It should be noted that few if any of these observed decompositions represent equilibrium reactions, with these observations being kinetic rather than thermodynamic. These reactions have not been shown in these studies to be reversible and particle sizes were not necessarily controlled. Since particle size and therefore particle packing was not necessarily controlled, deviations in decomposition temperature due to these factors were also not controlled. Yet, these studies provide valuable insight into the thermal decomposition of the carbonates.
In comparing the available literature on the thermal decomposition of the rare earth carbonates, the normal carbonates have been better studied with many reporting the same downward trend in decomposition temperature of all intermediate phases with increasing atomic number. No distinct trend across the entire rare earth series could be established for the hydroxycarbonates due to the isolated nature of the literature, studying only one hydroxycarbonate at a time, and the high heating rate used in the most encompassing study.
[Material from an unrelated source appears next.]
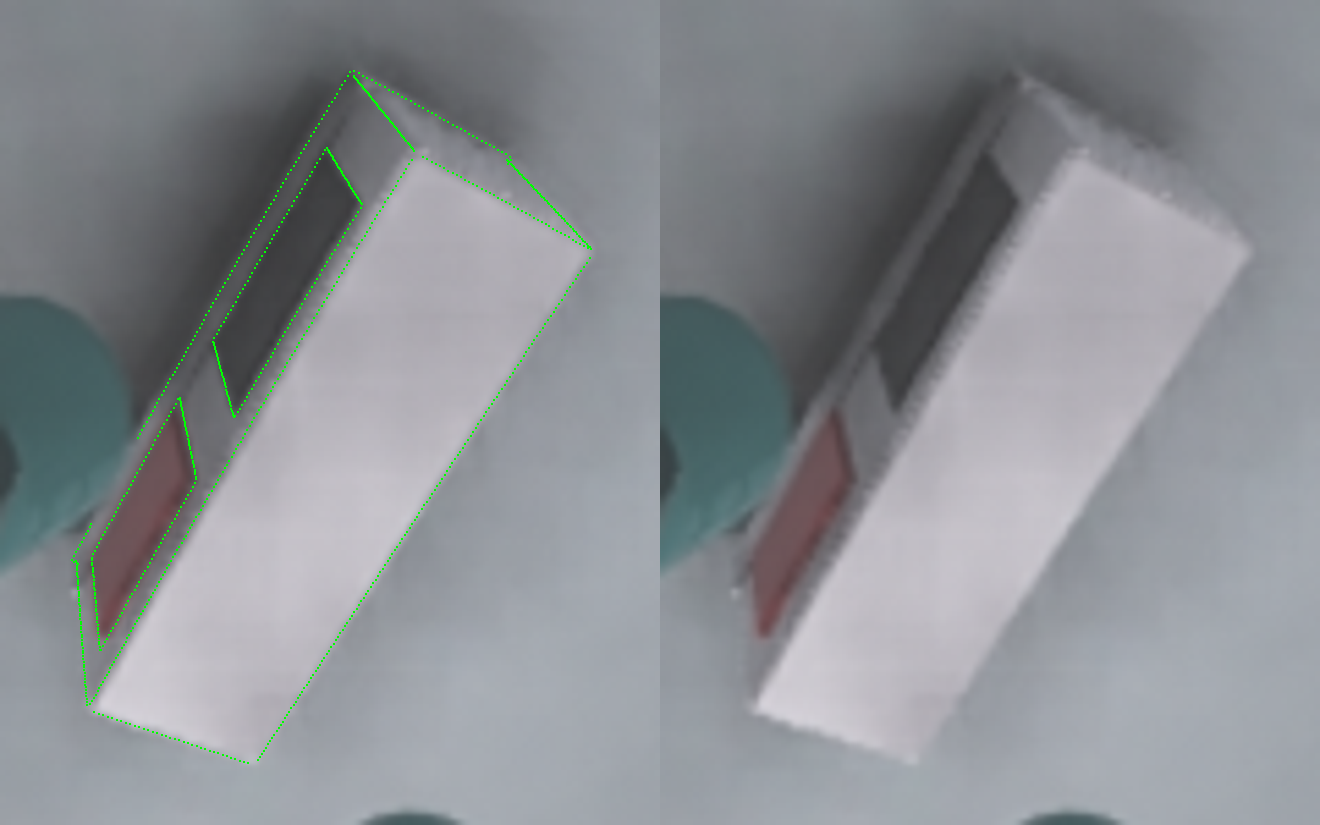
To firmly establish decomposition temperature trends, for either normal carbonates or hydroxycarbonates, with respect to atomic number, future studies should utilize extremely low heating rates (e.g., 0.25 °C/min) [84,85,89,90], same crystallography (i.e., normal carbonates vs. hexagonal hydroxycarbonates vs. orthorhombic hydroxycarbonates), and same atmosphere (e.g., air or CO2) [84,85].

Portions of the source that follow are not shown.